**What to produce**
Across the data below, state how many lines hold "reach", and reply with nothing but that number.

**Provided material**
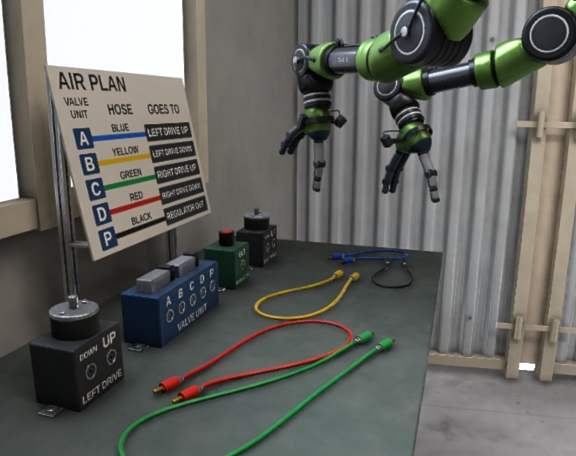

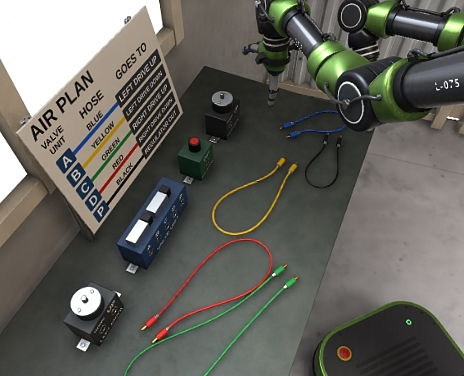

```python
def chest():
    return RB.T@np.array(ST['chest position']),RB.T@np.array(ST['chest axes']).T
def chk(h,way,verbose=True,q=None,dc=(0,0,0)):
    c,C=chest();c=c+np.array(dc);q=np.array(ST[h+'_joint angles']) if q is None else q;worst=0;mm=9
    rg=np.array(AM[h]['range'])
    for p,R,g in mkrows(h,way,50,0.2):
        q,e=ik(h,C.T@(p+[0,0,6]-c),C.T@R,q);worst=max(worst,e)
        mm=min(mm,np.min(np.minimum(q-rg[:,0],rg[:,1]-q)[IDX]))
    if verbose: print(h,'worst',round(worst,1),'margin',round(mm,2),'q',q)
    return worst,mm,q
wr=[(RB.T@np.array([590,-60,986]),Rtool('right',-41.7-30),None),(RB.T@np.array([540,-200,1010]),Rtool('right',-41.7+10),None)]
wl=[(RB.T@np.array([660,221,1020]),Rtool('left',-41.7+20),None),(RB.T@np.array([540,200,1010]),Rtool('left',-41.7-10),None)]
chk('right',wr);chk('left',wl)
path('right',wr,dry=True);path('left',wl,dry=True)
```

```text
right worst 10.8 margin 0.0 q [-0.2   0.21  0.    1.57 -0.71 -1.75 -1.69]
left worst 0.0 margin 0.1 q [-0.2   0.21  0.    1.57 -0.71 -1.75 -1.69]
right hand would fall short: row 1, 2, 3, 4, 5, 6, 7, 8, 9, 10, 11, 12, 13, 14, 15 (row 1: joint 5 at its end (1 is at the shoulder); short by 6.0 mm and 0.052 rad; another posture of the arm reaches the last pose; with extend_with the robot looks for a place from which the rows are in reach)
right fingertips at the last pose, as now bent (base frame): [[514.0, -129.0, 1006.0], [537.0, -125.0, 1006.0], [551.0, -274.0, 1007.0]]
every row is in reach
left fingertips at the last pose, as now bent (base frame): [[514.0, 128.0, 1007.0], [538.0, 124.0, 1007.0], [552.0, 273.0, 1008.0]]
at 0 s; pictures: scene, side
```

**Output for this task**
2